Alkahest has the abstract contracts BaseEscrowObligation and BaseEscrowObligationTierable, which define the virtual functions
// Called when escrow is created
function _lockEscrow(bytes memory data, address from) internal virtual;
// Called when escrow is collected (after successful fulfillment check)
function _releaseEscrow(
bytes memory escrowData,
address to,
bytes32 fulfillmentUid
) internal virtual returns (bytes memory result);
// Called when escrow expires and is reclaimed
function _returnEscrow(bytes memory data, address to) internal virtual;
// Extract arbiter and demand from encoded data
function extractArbiterAndDemand(
bytes memory data
) public pure virtual returns (address arbiter, bytes memory demand);
but there are difficult decisions in what the shared behavior of escrow contracts should be (we publish 2 variants, but they aren’t exhaustive).

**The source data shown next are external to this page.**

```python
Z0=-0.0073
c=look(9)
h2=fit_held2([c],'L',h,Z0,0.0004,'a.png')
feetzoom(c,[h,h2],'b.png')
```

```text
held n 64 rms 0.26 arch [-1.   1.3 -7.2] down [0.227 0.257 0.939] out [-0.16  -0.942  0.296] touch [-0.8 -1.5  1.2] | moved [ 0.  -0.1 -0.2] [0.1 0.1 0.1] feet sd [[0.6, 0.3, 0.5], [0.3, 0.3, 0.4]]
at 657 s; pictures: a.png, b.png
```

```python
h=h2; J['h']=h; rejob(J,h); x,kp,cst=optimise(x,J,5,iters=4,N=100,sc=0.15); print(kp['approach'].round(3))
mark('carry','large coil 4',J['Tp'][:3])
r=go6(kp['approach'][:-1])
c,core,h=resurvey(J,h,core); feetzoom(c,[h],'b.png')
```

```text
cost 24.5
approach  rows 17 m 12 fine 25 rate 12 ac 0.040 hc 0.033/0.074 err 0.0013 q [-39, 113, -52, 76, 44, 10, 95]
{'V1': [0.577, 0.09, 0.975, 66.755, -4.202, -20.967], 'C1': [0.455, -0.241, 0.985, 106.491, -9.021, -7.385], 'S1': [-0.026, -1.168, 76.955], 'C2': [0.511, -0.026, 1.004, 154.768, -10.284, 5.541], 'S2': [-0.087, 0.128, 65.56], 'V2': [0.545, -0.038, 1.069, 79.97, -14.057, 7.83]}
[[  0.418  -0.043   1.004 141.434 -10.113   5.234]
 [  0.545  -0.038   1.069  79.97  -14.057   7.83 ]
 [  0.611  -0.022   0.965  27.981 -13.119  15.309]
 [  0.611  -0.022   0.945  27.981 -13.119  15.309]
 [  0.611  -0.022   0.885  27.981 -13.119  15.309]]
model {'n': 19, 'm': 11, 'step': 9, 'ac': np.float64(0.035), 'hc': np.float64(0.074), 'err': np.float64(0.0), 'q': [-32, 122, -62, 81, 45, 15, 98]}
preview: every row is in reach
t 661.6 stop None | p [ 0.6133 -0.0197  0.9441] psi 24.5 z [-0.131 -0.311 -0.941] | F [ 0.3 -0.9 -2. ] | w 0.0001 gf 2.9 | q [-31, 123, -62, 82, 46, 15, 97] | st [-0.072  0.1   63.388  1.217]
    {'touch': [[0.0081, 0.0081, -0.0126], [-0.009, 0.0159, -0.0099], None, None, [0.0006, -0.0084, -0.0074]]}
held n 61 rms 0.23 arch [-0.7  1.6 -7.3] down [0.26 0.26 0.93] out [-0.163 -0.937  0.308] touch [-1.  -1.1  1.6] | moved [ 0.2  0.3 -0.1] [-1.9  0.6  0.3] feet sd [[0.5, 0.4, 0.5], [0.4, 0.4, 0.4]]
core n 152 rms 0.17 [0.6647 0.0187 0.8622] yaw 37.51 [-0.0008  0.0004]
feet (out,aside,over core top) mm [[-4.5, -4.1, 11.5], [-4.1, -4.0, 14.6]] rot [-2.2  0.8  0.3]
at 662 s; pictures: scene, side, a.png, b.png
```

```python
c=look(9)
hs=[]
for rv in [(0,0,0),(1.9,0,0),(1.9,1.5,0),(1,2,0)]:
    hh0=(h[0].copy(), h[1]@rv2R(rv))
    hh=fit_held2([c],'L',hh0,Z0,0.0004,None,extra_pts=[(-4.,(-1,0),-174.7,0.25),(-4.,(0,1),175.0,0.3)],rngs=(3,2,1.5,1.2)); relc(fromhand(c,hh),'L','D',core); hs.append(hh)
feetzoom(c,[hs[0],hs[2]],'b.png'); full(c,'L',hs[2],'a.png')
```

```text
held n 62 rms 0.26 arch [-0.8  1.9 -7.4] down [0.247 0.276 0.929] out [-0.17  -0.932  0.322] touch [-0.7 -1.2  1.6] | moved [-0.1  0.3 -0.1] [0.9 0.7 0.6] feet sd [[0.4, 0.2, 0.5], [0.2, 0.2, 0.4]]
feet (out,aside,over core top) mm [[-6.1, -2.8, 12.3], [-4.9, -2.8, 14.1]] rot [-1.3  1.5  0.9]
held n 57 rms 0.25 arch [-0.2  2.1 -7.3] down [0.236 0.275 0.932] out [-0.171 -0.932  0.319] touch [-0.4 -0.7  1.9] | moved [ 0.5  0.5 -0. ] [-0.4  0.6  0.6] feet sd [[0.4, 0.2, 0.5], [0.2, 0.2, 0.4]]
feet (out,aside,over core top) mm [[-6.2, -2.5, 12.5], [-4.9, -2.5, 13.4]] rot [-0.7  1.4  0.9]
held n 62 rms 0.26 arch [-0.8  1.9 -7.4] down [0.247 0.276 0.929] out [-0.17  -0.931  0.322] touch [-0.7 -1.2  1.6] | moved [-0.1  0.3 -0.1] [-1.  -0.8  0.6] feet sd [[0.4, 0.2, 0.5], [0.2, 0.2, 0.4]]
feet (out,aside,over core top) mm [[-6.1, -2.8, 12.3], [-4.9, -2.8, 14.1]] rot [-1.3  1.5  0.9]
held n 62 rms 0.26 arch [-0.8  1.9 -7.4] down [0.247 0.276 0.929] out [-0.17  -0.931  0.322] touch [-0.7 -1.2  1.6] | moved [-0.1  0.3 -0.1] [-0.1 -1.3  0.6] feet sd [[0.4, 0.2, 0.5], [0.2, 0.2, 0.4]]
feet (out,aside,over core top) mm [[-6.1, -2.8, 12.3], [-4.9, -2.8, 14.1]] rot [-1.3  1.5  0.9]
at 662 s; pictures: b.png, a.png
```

Possibly, escrow contract behavior isn’t useful to standardize into an interface at all. Alkahest’s final contracts have wrappers around the generic bytes-parameter escrow functions which accept more specific data types, and we’ve never encountered a case so far where the generic “raw” version has been needed by consumers over these wrappers. The extractArbiterAndDemand function is useful though, since in this architecture escrows are associated with some demand data, and it’s useful to be able to generically extract this from escrows.
Standardizing just the arbitration interface and some aspects of the escrow data format would be enough for many different escrow processes to share and compose arbitration mechanisms, which I think is the main potential of interoperability for escrow. I’m curious whether you see interoperability scenarios that require more lifecycle standardization than that.